Surprising to most, but not to me, Texie's first pick is Jim Thorpe (most girls probably think Jim Thorpe is a John Wayne character or something). Couldn't pick a better number one star. For some reason, despite the fact that it isn't in the rules, I decided I also had to pick from the track: Jackie Joyner-Kersee. As a heptathlon competitor, I figured it was a nice well-rounded female pick. No Thorpe, of course, nor a great first round draft pick but if you're going to blow it, might as well blow it on Sports Illustrated for Women's choice as the greatest female athlete of all time, right?

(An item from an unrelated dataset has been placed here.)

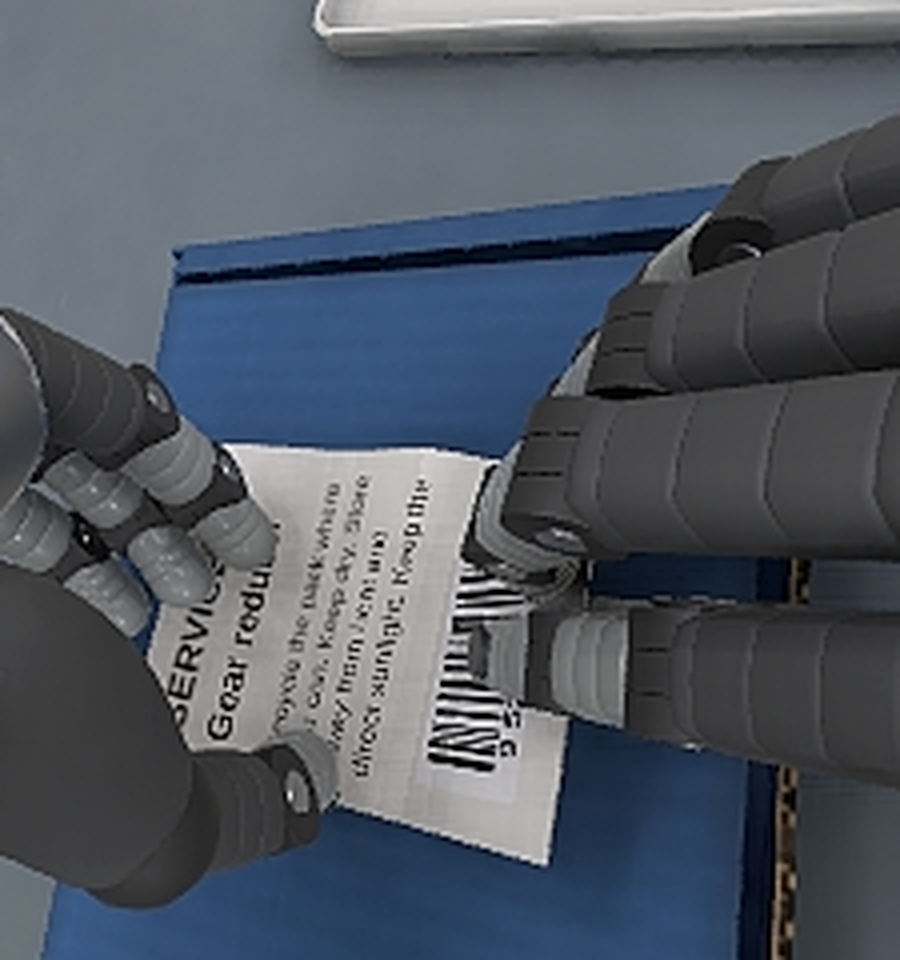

Second round. She takes Jim Brown. My eyes raise up. An interesting pick. A tremendous runningback, sure, but to my knowledge he never really strayed from the realm of the gridiron. Not like my response: Frank Thomas. Thomas was a pretty good footballer in his own right, excelling at tight end for Auburn. Naturally I took him as a baseball player, but to get that kind of size and skill was invaluable to me.

Third round. Michael Phelps. Shit, I dropped the ball on that one. One of the greatest olympians of all time. A long body with tremendous endurance and lung capacity, Phelps would be a great asset in a variety of sports. My counter? Patrick Roy. Yeah, seven rounds too early and I paid for it. You'll see why in the next paragraph.

Really Texie?? You took Mohammed Ali? Dammit. Size, speed and balance? Power and quickness? Okay..I'm taking Tiger. Eventually your guys will have to use some form of hand-eye coordination and between Tiger and the Big Hurt I think I have you there.

And then Pele. Now personally I don't think soccer is a sport, but I will admit at least that many soccer players are good athletes much the same way a distance runner is. Pele was the best of all time in a "sport" that requires a lot of agility and endurance. I responded with what was actually a tough decision for me. I wanted either Sugar Ray Robinson or Sugar Ray Leonard. I went with Leonard. It's a huge debate as to who the "pound-for-pound" best fighter is and I don't know much about boxing. I went with the guy who fought in my lifetime.

Now is when Texie started falling apart. Any good sports fan knows that drafts are won in the late rounds and I believe I have that edge. She picked her favorite athlete of all time, Steffi Graf. Listen, I'm fine with saying she's the greatest female tennis player. She might have been. But would I want a female tennis player without the Williams sisters' steroids? I don't know. I countered with Michael Vick. Vick might be one of the most gifted athletes to ever play in the NFL. Maybe not the greatest passer or the fastest runner. Maybe not the smartest quarterback, either, but one thing you can't take away from him is his ability to lead a team and make plays with his eyes, arms and feet. I want that on my team.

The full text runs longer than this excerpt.